= George W. Della =

American politician (1908–1990)

George W. Della (February 9, 1908 – August 11, 1990) was a politician and businessman from the U.S. state of Maryland. Trained as a lawyer, Della was appointed to the Maryland Senate in 1939 to represent a southern and southwestern district in Baltimore and served until his retirement from politics. He served as President of the Maryland Senate, (the upper chamber of the General Assembly of Maryland) from 1951 to 1955 and again from 1959 to 1963. Della was a member of the Democratic Party.

Following his retirement in 1963, The elder Della worked as a lobbyist for the local utility, the Baltimore Gas & Electric Company (now currently renamed part of the larger Constellation Energy, part of regional utility Exelon).

His son, George W. Della, Jr., was a member of the Baltimore City Council from 1976 to 1983 for the old 6th councilmanic district and also subsequently elected to the Maryland Senate also representing South and Southwestern Baltimore city (the same area as his father) from 1983 to 2010.

==Biography==
George W. Della was born February 9, 1908, in Baltimore, Maryland. He attained his education locally, attending Baltimore Public Schools and the Baltimore City College, from which he graduated in 1927. He went on to earn a Bachelor of Arts degree in Business Administration from the University of Baltimore in 1932 and, three years later, earned a law degree from that institution's School of Law. By 1936, Della had passed the Maryland Bar and begun to practice law, and the same year he was wed to Agnes H. Mattare, with whom he had three children, George, Mary, and Howard.

As a lifelong resident of Baltimore, Della was active in a number of community organizations. He was a member of South Baltimore's Episcopal Church of the Advent (on South Charles Street below East Ostend Street) and of the Baltimore Country Club in Roland Park of north Baltimore.

He was also a Director of the American Bankers Life Insurance Company of Florida and the old South Baltimore General Hospital (founded 1914, then on South Light Street, relocated further south in 1968 to South Hanover Street waterfront by Broening / Middle Branch Park, and later renamed Harbor Hospital Center).

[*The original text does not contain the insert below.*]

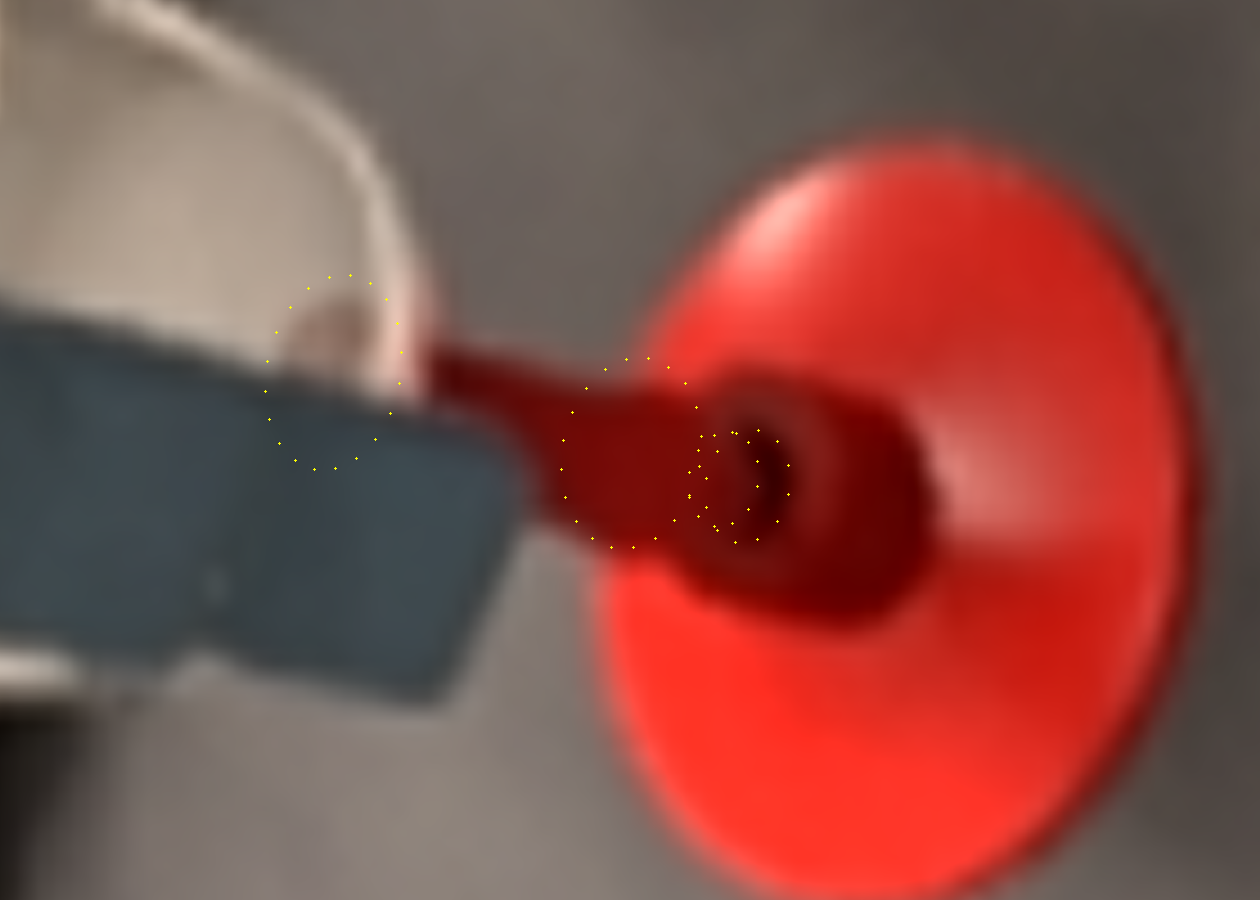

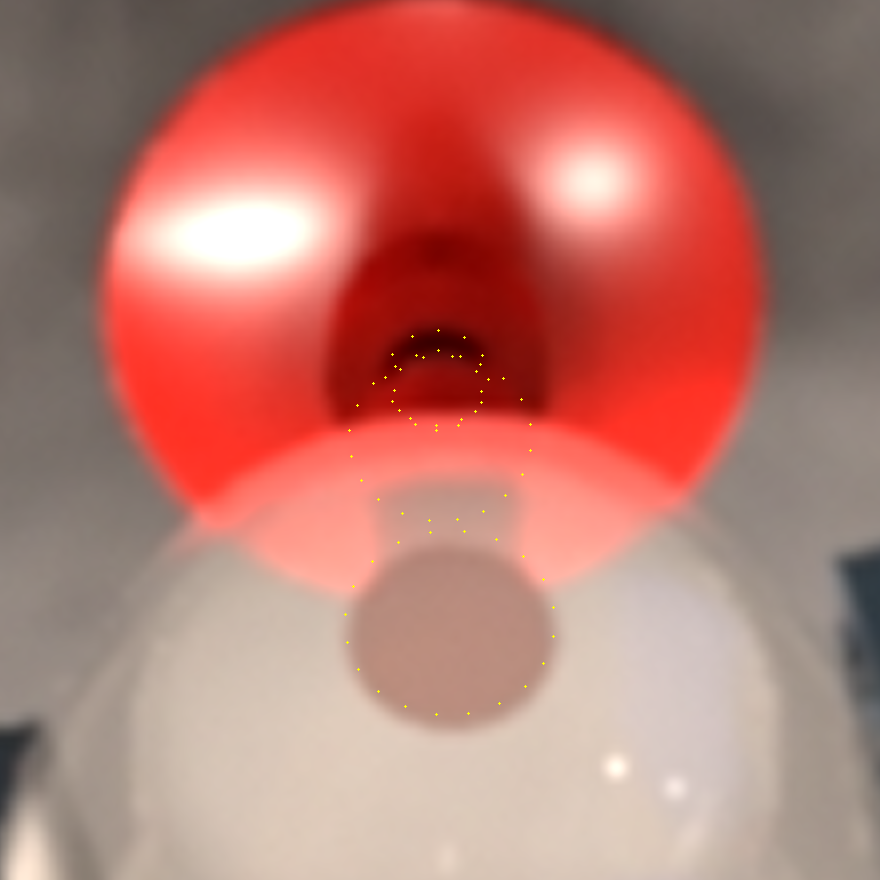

Della was also a long-time member of the Freemasons. In 1959 the Boumi Temple of the Shrine, part of the Freemason organization commonly referred to as the Shriners, made him potentate.

In 1939, then Governor of Maryland Herbert R. O'Conor appointed Della to the Maryland Senate as the Senator from then Baltimore's old 6th district. He served in a variety of leadership roles, including as Chair of the Insurance and Loans Committee and the Judicial Proceedings Committee. After 12 years, Della was elected to serve as President of the Maryland Senate in 1951, and continued in that role for four years until 1955. Four years later in 1959, he was again elected President, a position which he did not relinquish again until his retirement after this second period of four years in 1963.

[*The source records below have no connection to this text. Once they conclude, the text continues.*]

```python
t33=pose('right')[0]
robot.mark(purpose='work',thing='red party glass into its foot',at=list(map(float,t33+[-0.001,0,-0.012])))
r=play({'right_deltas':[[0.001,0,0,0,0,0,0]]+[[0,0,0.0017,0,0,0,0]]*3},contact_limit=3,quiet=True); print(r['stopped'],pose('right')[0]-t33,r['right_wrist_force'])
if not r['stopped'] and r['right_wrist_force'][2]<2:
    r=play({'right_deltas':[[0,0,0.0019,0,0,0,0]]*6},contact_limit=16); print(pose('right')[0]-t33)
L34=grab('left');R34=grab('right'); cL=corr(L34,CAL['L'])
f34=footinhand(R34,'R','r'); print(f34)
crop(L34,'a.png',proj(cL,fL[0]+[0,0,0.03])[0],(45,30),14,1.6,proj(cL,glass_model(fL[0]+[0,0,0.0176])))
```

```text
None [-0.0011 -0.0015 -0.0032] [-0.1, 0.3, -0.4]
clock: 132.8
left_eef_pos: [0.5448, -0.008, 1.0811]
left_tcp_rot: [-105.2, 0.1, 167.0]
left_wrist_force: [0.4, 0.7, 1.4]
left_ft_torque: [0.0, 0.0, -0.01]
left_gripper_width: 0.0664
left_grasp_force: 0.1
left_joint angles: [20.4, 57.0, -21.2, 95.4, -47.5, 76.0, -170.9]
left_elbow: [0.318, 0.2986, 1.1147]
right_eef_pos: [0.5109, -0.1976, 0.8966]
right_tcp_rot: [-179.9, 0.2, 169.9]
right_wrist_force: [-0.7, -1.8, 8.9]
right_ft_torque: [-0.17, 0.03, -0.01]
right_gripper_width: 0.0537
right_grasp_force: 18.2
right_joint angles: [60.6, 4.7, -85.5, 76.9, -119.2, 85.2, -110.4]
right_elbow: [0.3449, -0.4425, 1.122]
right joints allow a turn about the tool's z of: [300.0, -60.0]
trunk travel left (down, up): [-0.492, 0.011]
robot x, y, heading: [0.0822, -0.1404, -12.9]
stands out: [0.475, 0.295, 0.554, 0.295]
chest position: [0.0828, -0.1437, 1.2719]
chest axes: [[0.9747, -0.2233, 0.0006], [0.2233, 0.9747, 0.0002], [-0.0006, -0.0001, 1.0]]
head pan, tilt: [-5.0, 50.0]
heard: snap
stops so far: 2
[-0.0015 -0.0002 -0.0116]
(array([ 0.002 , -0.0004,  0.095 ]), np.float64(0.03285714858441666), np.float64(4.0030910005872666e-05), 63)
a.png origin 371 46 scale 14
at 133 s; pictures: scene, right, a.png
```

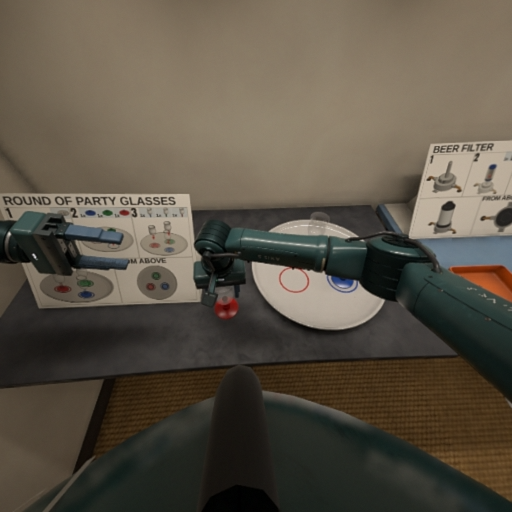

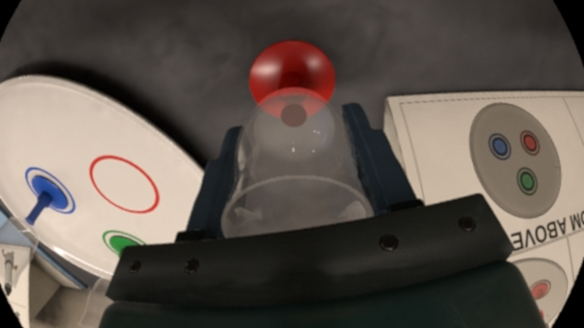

Following his retirement, Della was hired as a lobbyist in 1967 by the Baltimore Gas and Electric Company, (now Constellation Energy, part of the larger regional utility conglomerate Exelon).

He continued to play a role in Maryland politics, most prominently as a delegate to the called state constitutional convention in 1967 to present a revised fifth Maryland state constitution to replace the fourth and current Constitution of Maryland of 1867 (which was defeated, but many of its provisions were enacted by the early 1970s under Governor Marvin Mandel).

Della retired in 1985, and died in 1990. His son George W. Della, Jr. followed in his father's footsteps, winning election as a Senator from Baltimore's 47th district in 1983 and remaining state Senator in a redistricted 46th district in 2003 until his Democratic Party primary defeat after 28 years in the upper chamber at the Maryland State House in September 2010.